The Atlantic

America Descends Into the Politics of Rage

Trump and other practitioners may reap short-term gains, but history suggests they will provoke a fearsome backlash.
Source: Jonathan Ernst / Reuters

Anger has a peculiar power in democracies. Skillfully deployed before the right audience, it cuts straight to the heart of popular politics. It is attention-getting, drowning out the buzz of news cycles. It is inherently personal and thereby hard to refute with arguments of principle; it makes the political personal and the personal political.

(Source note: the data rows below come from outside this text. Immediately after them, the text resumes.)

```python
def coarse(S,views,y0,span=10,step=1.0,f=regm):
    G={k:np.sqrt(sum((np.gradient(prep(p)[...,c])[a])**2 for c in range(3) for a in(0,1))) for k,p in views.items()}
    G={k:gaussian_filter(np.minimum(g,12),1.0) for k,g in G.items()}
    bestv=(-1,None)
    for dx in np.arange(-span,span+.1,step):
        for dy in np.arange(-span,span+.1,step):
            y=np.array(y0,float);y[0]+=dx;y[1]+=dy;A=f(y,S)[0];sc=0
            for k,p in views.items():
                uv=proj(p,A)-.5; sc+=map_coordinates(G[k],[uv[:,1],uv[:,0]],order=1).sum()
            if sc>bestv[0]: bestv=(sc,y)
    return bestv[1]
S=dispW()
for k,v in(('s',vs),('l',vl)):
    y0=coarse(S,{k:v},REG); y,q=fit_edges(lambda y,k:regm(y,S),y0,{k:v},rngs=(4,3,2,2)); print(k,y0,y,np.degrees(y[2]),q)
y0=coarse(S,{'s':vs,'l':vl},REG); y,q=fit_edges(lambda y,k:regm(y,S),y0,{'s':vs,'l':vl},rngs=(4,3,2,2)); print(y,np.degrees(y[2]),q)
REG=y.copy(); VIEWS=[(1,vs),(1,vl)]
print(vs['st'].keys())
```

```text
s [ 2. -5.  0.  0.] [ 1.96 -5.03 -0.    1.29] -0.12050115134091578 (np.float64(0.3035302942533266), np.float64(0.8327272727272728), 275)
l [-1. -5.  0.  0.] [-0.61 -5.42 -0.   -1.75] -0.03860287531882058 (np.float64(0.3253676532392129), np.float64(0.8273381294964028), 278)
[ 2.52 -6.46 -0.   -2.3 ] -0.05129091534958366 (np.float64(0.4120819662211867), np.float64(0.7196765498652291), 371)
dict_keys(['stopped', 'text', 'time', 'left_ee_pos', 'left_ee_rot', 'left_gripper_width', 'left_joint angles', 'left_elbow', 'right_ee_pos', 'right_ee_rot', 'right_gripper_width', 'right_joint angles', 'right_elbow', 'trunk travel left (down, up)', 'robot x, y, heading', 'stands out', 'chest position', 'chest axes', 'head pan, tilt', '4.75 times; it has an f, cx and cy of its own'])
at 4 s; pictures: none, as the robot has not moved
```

It feeds on raw emotions with a primal power: fear, pride, hate, humiliation. And it is contagious, investing the like-minded with a sense of holy cause.

In recent weeks, it has grown increasingly ubiquitous in American politics. In Montana this past Thursday, President Donald Trump praised Republican Representative Greg Gianforte, who pleaded guilty to assaulting the Guardian reporter Ben Jacobs, saying, “Any guy who can do a body slam … he’s my guy.”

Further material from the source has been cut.